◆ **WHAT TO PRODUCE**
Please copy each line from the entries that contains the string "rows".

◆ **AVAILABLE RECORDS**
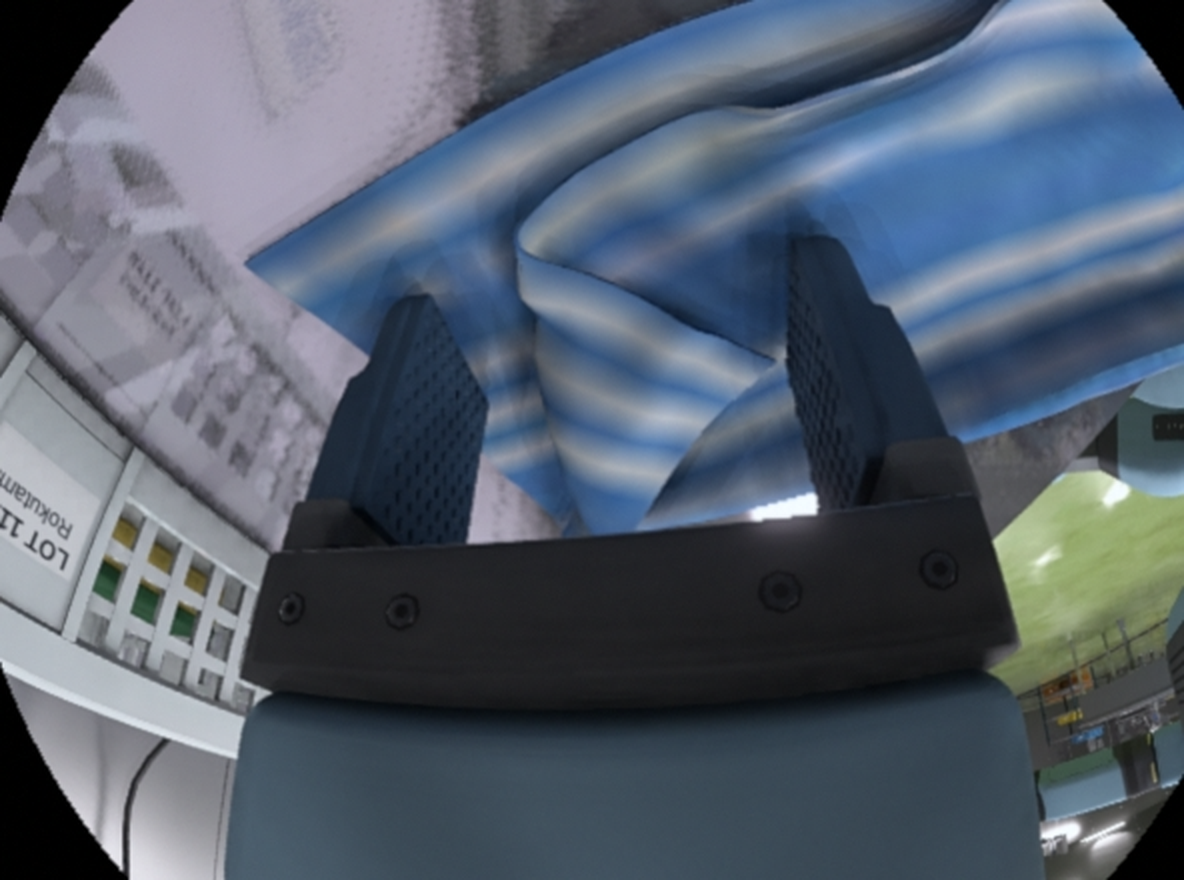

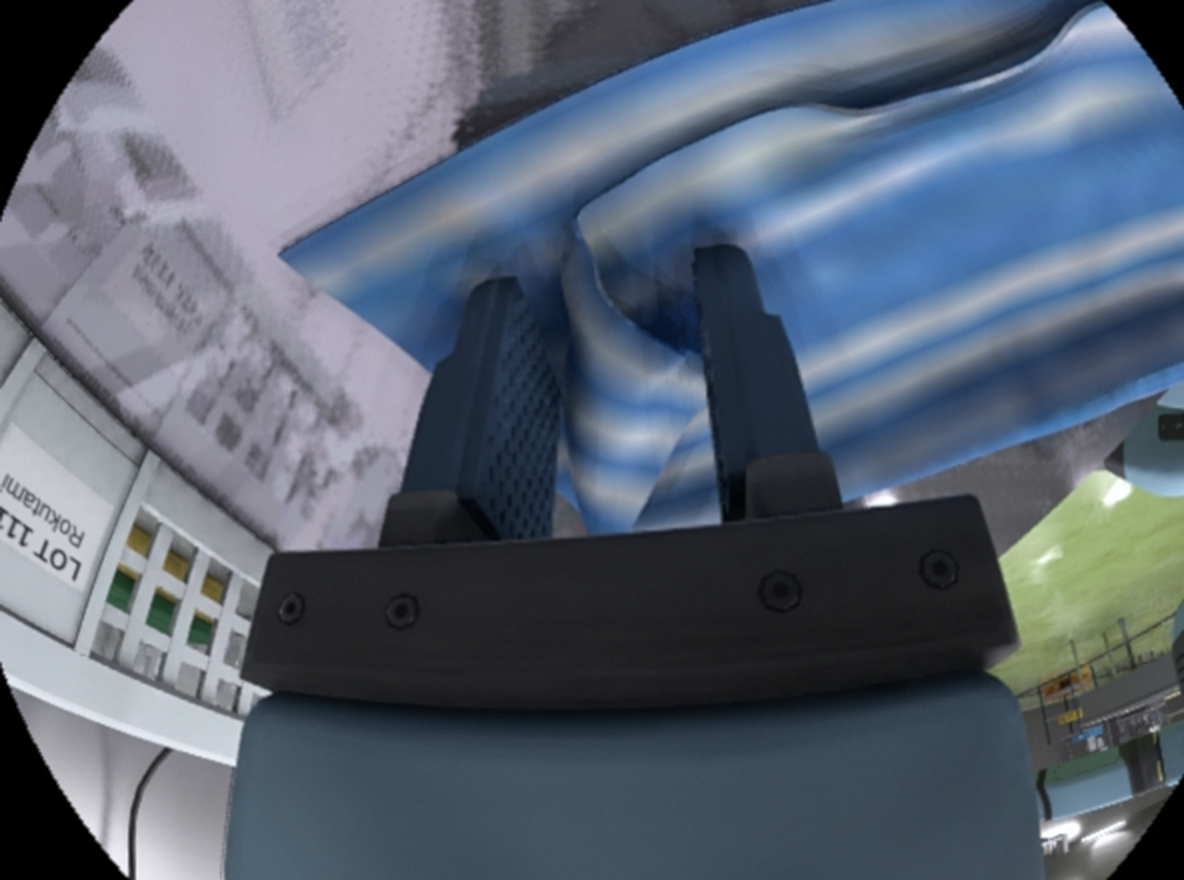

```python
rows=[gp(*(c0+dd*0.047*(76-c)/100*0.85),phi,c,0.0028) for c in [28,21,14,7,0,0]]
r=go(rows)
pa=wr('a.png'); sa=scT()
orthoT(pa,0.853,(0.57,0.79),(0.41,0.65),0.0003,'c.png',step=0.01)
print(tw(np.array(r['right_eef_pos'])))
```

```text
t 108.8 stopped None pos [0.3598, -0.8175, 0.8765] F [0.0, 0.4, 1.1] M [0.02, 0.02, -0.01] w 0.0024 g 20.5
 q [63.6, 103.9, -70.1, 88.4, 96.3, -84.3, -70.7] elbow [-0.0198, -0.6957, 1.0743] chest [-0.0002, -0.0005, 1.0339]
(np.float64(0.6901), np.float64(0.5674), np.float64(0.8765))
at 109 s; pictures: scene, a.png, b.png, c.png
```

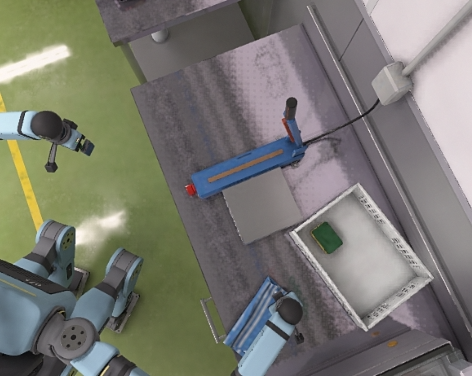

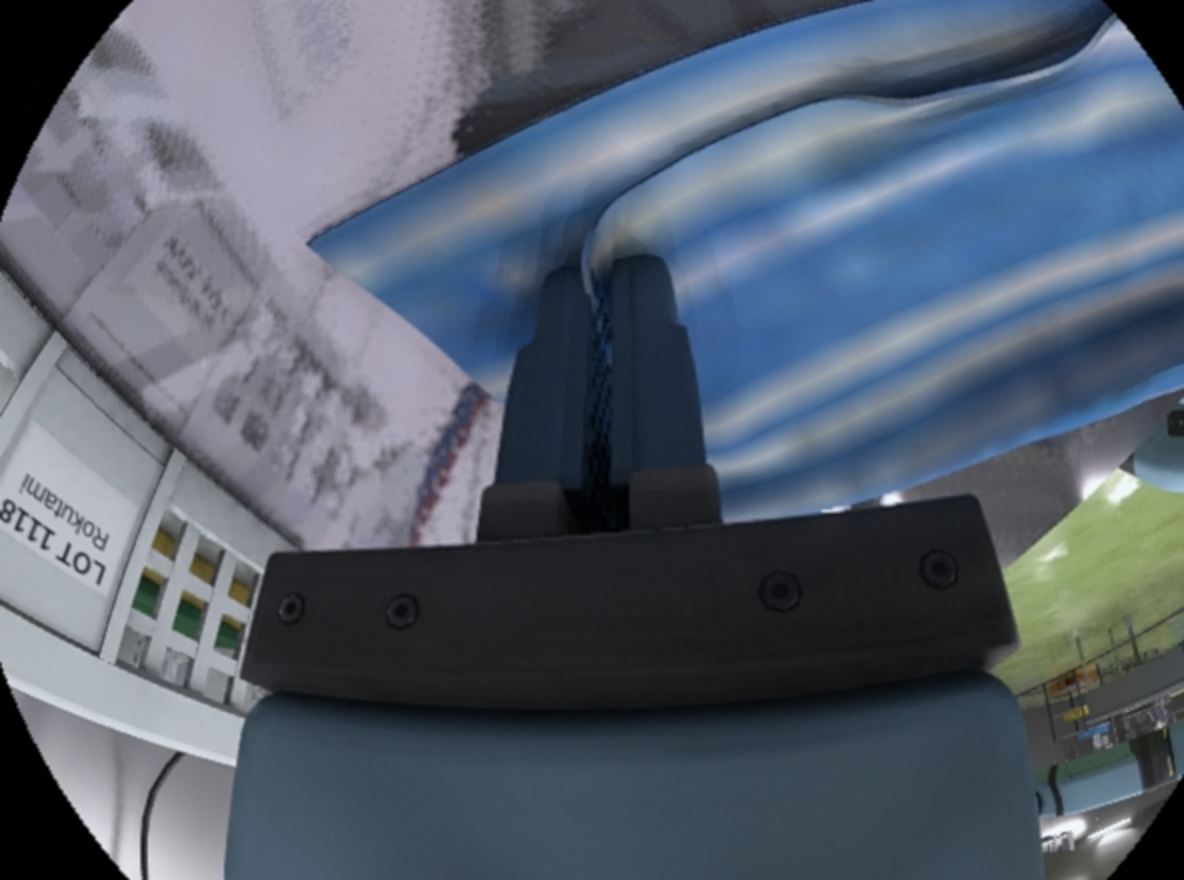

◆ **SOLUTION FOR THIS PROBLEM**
rows=[gp(*(c0+dd*0.047*(76-c)/100*0.85),phi,c,0.0028) for c in [28,21,14,7,0,0]]
r=go(rows)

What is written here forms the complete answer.